Les obstacles sont les mêmes que ceux évoqués précédemment. Il y a tout d’abord un obstacle financier, car la généralisation des TPE nécessite un budget conséquent. Ensuite, les moyens technologiques sont insuffisants. Enfin, on observe une résistance des citoyens et des commerçants. Les premiers refusent de donner une transparence totale à leurs dépenses, tandis que les seconds craignent que l’État ne prenne connaissance de leur véritable chiffre d’affaires. Cette double résistance entrave le développement des paiements électroniques sur le marché. En outre, l’absence de volonté politique joue un rôle crucial. Un État qui ne parvient pas à imposer ses propres lois se trouve dans une position de faiblesse.
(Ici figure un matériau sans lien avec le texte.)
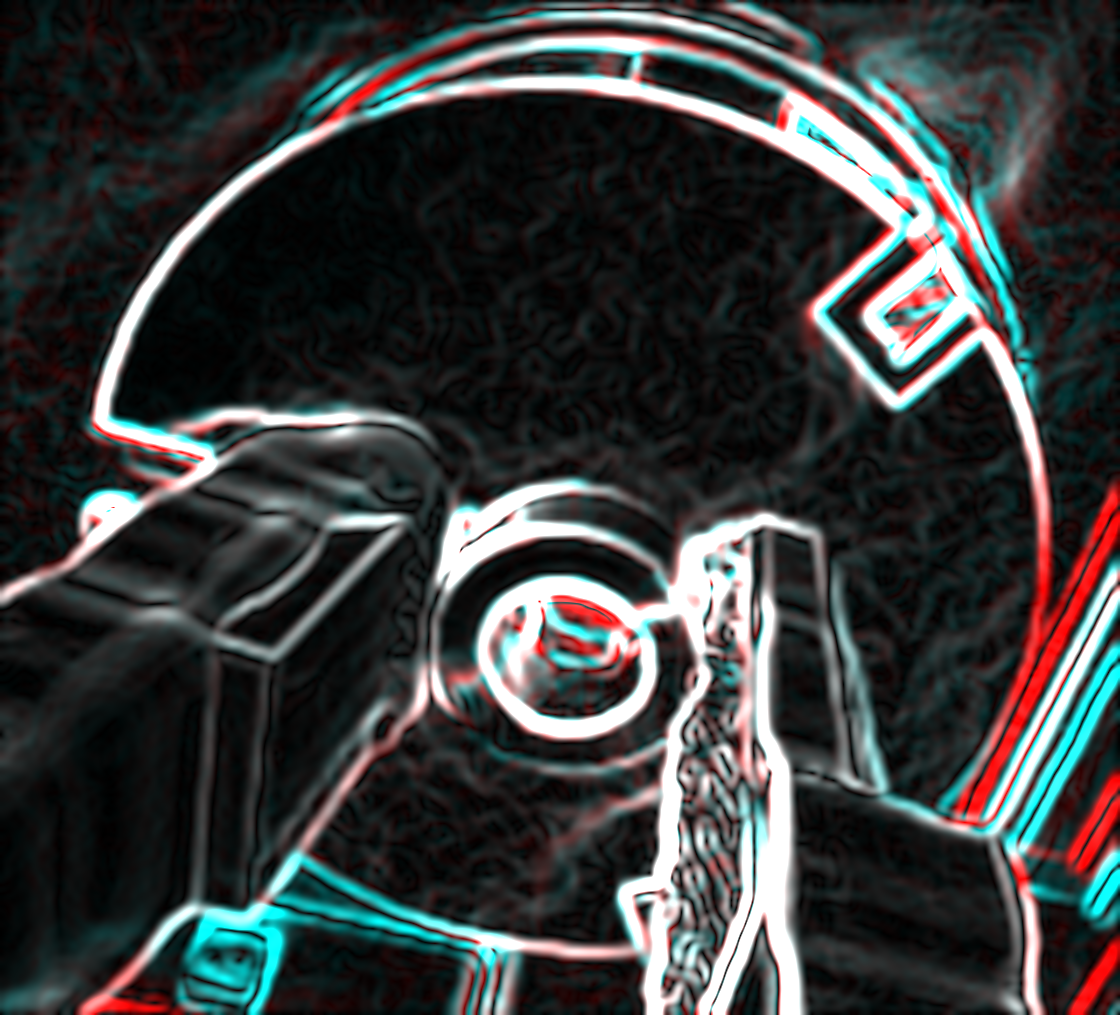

Il faut avoir la force et le courage d’appliquer les lois promulguées.


Quels sont les leviers à actionner et quelles mesures concrètes faudrait-il envisager pour promouvoir l’implantation généralisée des TPE dans l’ensemble du tissu commercial ?

La réponse est simple : il faut appliquer la loi dans toute sa rigueur. Les textes existent, et leur application ne doit plus être reportée, comme cela a été le cas en 2022 et 2023. L’année 2024 doit marquer un tournant. Il est temps que les autorités fassent preuve de volonté pour appliquer la loi et mener un contrôle sur le terrain, tout comme l’imposition de cette loi aux contrevenants, à l’image de ce qui a été fait pour la lutte contre la spéculation, où des sanctions sévères ont été appliquées. Aujourd’hui, il est devenu impossible de recourir à ces pratiques. 

De même, il est indispensable de mettre à la disposition des commerçants les TPE, en garantissant leur installation et leur mise en service gratuitement, tout en prévoyant des amendes de 50 000 dinars pour ceux qui ne respecteraient pas ces dispositions et autres.